21/10/2015 14h31 - Atualizado em 21/10/2015 14h31

Executivo descumpre limite de gastos com publicidade previsto nas LOAs, afirma Bibiano

A denúncia foi feita durante a sessão plenária desta quarta-feira (21).
Foto: Tiago Corrêa (CMM)
Foto: Tiago Corrêa (CMM)

O sinal vermelho está aceso para a Prefeitura de Manaus, segundo o vereador professor Bibiano (PT). Ele disse que nos três últimos anos, o Executivo excedeu as metas com comunicação estabelecidas nas Leis Orçamentárias Anuais. O valor desembolsado para gastos com publicidade, no período, atingiu R$ 183,668 milhões. O montante é 43,16% superior ao previsto nas LOA´s de 2013, 2014 e 2015, que foi de R$ 128,292 milhões. A denúncia foi feita durante a sessão plenária desta quarta-feira (21) da Câmara Municipal de Manaus.

No primeiro ano de governo, segundo ele, a prefeitura já excedeu em 62,97% os gastos em comunicação. A LOA de 2013 previa recursos da ordem de R$ 28,187 milhões em comunicação e o valor executado foi de R$ 45,936 milhões. No ano seguinte, a prefeitura quase duplicou o valor destinado na Lei Orçamentária Anual para publicidade em relação a 2013, estabelecendo investimento de R$ 42,293 milhões. Mesmo tendo aumentado o valor, a ‘farra’ da comunicação foi ainda maior e o gasto atingiu R$ 73,457 milhões, variação de 73,69% em comparação com o estabelecido na LOA.

Mesmo não tendo encerrado o ano de 2015, a Prefeitura de Manaus já ultrapassou a meta estabelecida na LOA para a área, que foi de R$ 57,812, tendo gasto R$ 64,275 milhões do dia 1º de janeiro deste ano até o último dia seis de outubro. Para a Lei Orçamentária de 2016, que ainda será votada na Câmara Municipal de Manaus, a previsão é de R$ 65,857 milhões. “Essa gastança ocorreu em meio ao discurso oficial de que a prefeitura está cortando gastos. Isso aconteceu, mas em áreas prioritárias como educação e saúde”, disse o vereador. “Como fica a transparência da administração pública?”, questionou Bibiano.
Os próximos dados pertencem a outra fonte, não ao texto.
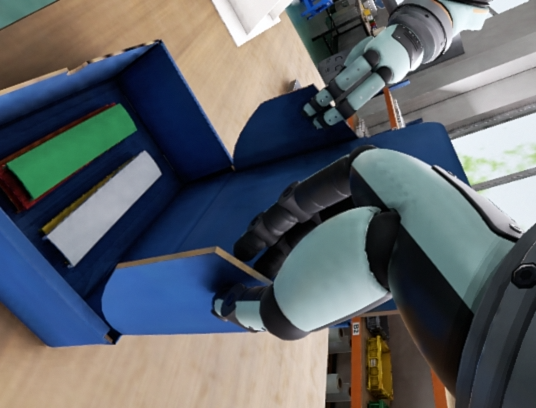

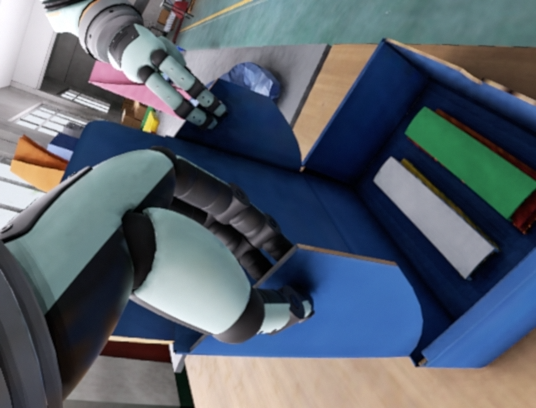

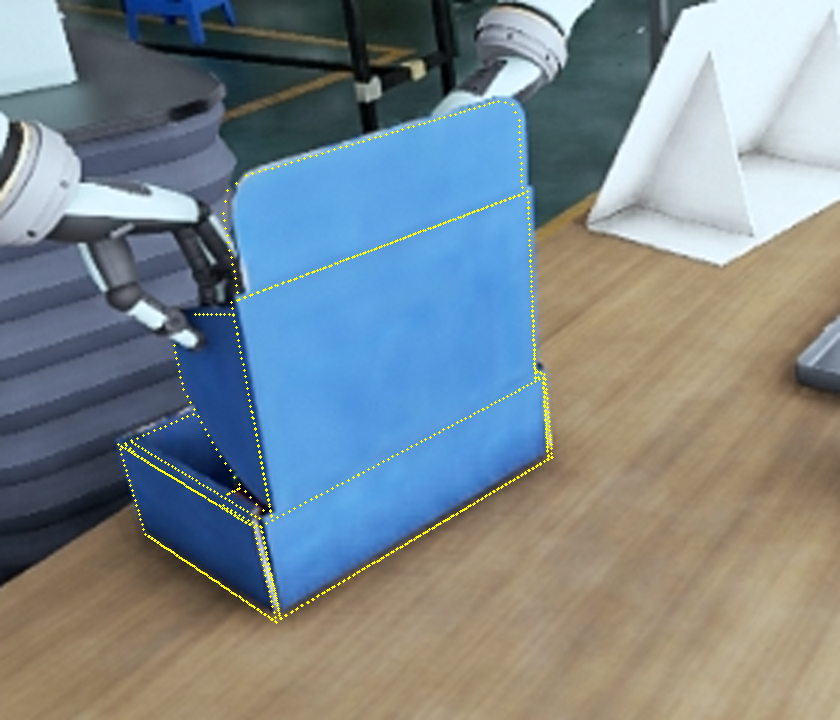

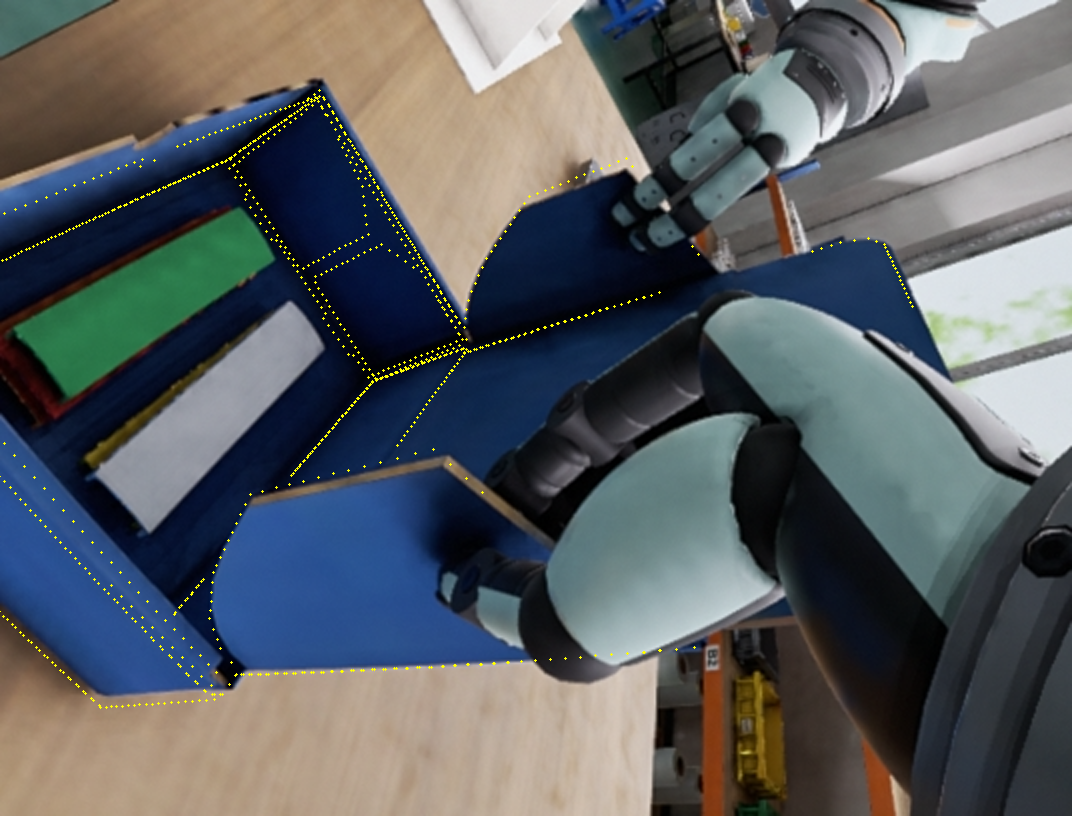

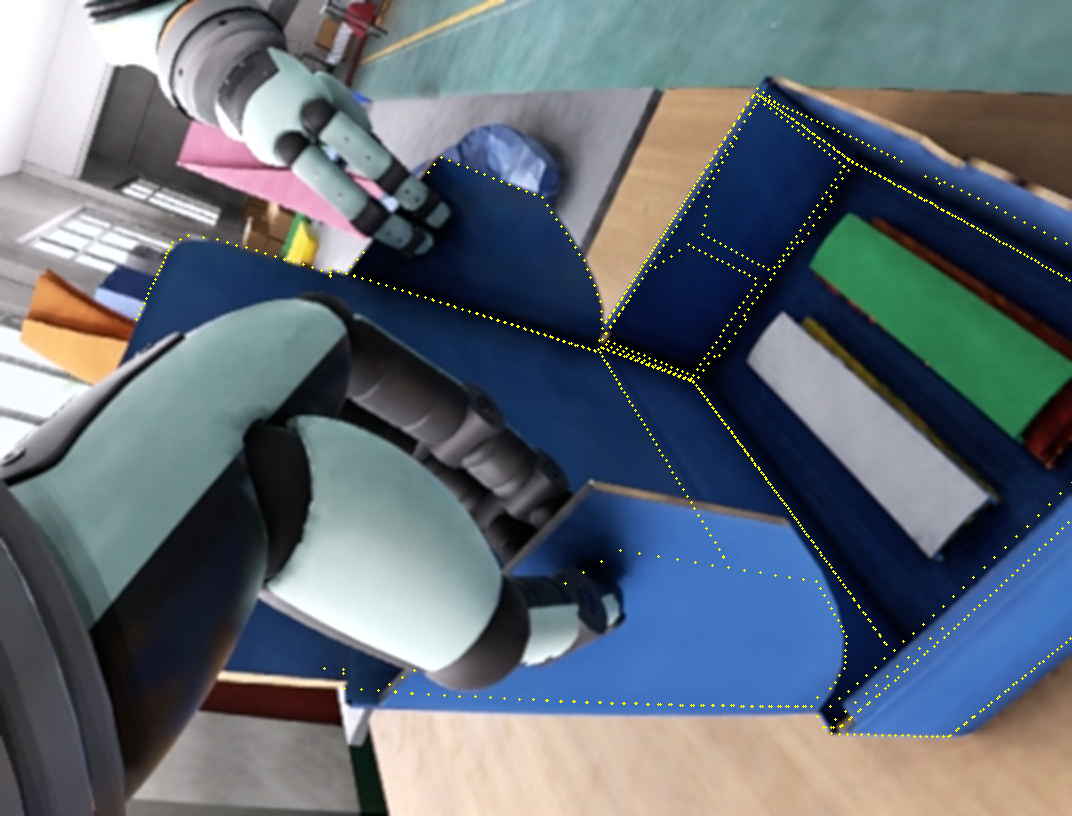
Em seu discurso, o vereador criticou a prática de adotar créditos suplementares, realocando recursos de pastas prioritárias entre as quais juventude, mulher e direitos humanos para novas secretarias, assim como ocorreu com a Secretaria Municipal Extraordinária (Semex), cujo interesse é estratégico.
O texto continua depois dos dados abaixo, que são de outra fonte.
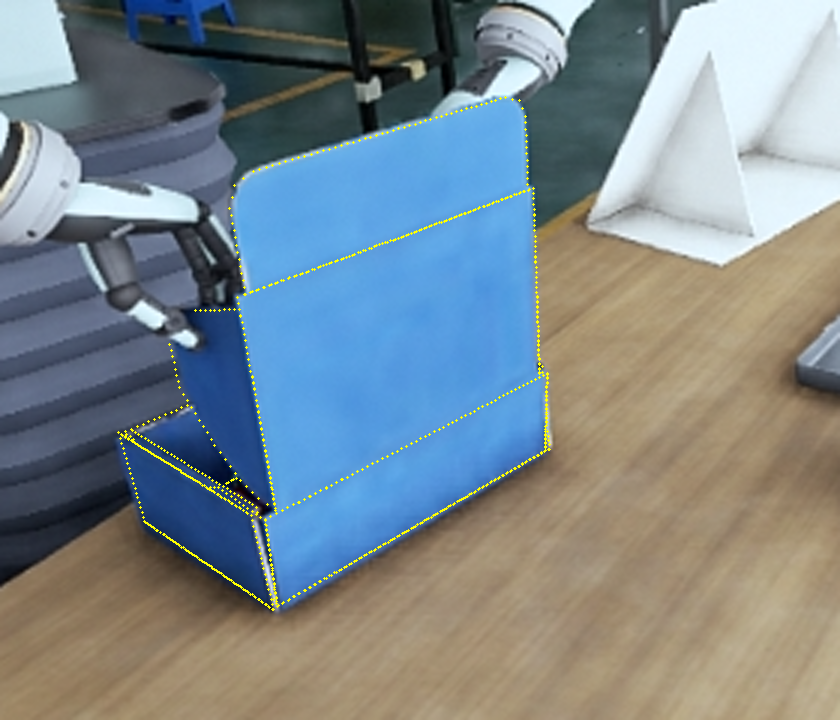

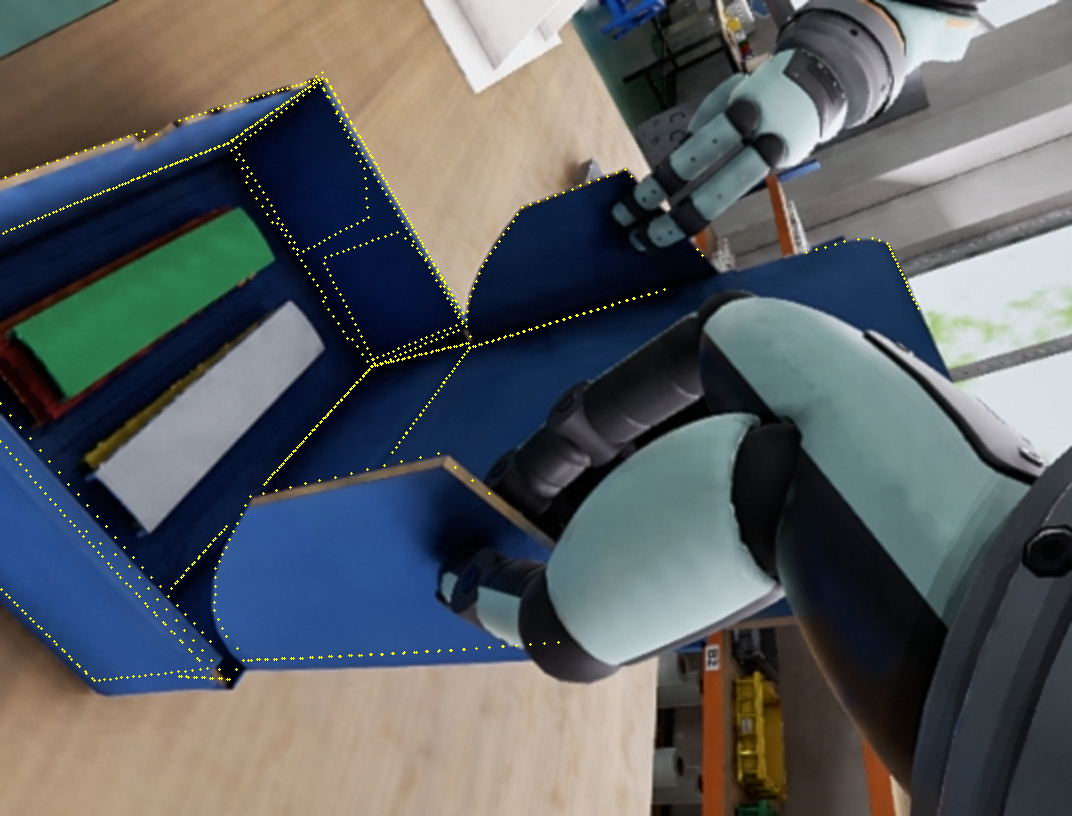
“Toda e qualquer ação do poder público, em qualquer instância, deve ter o bem comum como princípio fundamental e como finalidade o atendimento ao interesse público”, afirmou Bibiano. Segundo ele, enquanto centenas de crianças perambulam pelas ruas da cidade à mercê de todo o tipo de violência, exploração sexual, drogas, a administração retira recursos da secretaria competente neste assunto e eleva gastos com propaganda institucional.
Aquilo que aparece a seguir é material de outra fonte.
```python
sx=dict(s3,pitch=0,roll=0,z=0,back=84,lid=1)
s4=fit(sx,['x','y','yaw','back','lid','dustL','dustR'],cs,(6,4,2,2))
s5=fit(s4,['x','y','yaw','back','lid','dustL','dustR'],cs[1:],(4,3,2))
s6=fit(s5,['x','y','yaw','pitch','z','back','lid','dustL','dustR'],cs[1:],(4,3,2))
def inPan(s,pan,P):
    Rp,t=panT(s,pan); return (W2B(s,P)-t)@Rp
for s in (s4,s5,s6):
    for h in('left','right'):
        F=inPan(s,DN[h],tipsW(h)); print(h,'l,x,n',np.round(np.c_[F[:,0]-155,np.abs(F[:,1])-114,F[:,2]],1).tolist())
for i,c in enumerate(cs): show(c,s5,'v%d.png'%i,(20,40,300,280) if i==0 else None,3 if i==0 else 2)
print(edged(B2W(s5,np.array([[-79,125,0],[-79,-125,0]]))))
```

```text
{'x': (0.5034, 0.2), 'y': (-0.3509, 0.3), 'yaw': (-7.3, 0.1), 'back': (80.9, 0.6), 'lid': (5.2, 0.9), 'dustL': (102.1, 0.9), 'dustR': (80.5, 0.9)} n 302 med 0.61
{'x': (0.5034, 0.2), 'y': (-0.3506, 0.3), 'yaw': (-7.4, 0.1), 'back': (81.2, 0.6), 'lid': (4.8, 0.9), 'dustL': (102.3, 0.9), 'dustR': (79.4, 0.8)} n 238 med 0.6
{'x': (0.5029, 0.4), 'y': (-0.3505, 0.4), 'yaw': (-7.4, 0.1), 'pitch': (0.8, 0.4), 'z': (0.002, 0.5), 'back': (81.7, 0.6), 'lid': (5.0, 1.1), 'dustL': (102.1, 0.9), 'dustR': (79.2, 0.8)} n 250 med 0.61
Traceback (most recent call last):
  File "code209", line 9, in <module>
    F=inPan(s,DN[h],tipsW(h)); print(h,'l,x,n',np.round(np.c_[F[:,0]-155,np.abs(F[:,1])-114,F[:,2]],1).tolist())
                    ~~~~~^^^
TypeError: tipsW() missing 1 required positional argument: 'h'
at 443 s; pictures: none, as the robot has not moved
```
O vereador ingressou com representação junto ao Tribunal de Contas do Estado (TCE), solicitando instauração de auditoria de natureza contábil, financeira e orçamentária na aplicação de recursos da Secretaria Municipal de Comunicação (Semcom), referente aos exercícios de 2013, 2014 e 2015.

No documento, Bibiano questiona inclusive se a prefeitura respeitou os ditames legais na abertura de créditos adicionais para as despesas comunicacionais; se houve ocorrência de montagem, direcionamento e simulação de processos licitatórios com os recursos da Secretaria Municipal de Comunicação; e ainda, se justificaria a Prefeitura de Manaus destinar no orçamento de 2016 o valor de R$ 65,857 milhões para gastos com comunicação, uma vez que pastas importantes como saúde e educação tiveram quedas nos investimentos.